Real Estate Fund Acquires Entire Community Of 146 Single-Family Homes In Jacksonville, FL

Goldman Sachs-backed firms buy entire Florida community for $45 million

Investors have always existed but this is still something unique. A bigger and new hunger for single-family housing. According to a report published in June by the Harvard Joint Center for Housing Studies, a record 28% of single-family homes were purchased by investors in the first quarter of 2022.

So this scorching market comes from legitimate and high demand. Now with rates going up there are many who hope things will cool down. But what does that look like? Will it happen? This is where the crystal ball gets murky.

While this might not be a 2008 it could be a repeat of the 1970s. Below is a chart showing the inflation rate and home prices from 1973 to 1982.

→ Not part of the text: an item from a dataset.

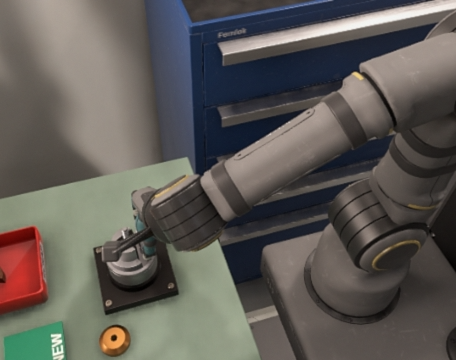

The last time the government went crazy printing money (inflation) was in the 70s. Home values still went up every. single. year. Even when mortgage interest rates were 16-18%. Even when we had two back-to-back recessions in the early 80s. Prices continued to rise. Also, let me define prices a little bit, List prices are what sellers wish they could get, and those prices will start coming down-but home values-their actual worth and actual selling prices-aren't-instead they are still going slowly up.

Meanwhile, a lot of economists are forecasting a recession, while some say we are already in one, and others are more hopeful. A recession slows down the "economic activity" across the economy but guess what...

“If we look back at the last six recessions, mortgage rates ended up coming down — because that is exactly what happens to mortgage rates during a recession — and home values held the line or slightly increased in value. As an asset class, real estate historically has been very protected and performed strongly during recessionary and inflationary periods.”

-- Mortgage Expert Arjun Dhingra

Check out the podcast episode "What a Recession means for Housing Prices and the Housing Market": https://themortgagereports.com/92940/recession-housing-market-2022-podcast

For even more information and for the source of this fantastic graph, check out "Recession, Interest Rates, and Real Estate" article on the mortgage specialists page.

So I don't have a crystal ball, and there are still so many other factors that could make this a truly fascinating ride (the war in Ukraine, for example) but as of right now I'd say, yes, it's still worth it to purchase a home. Is it worth it to sell? Yes, inventory is still low and demand is high.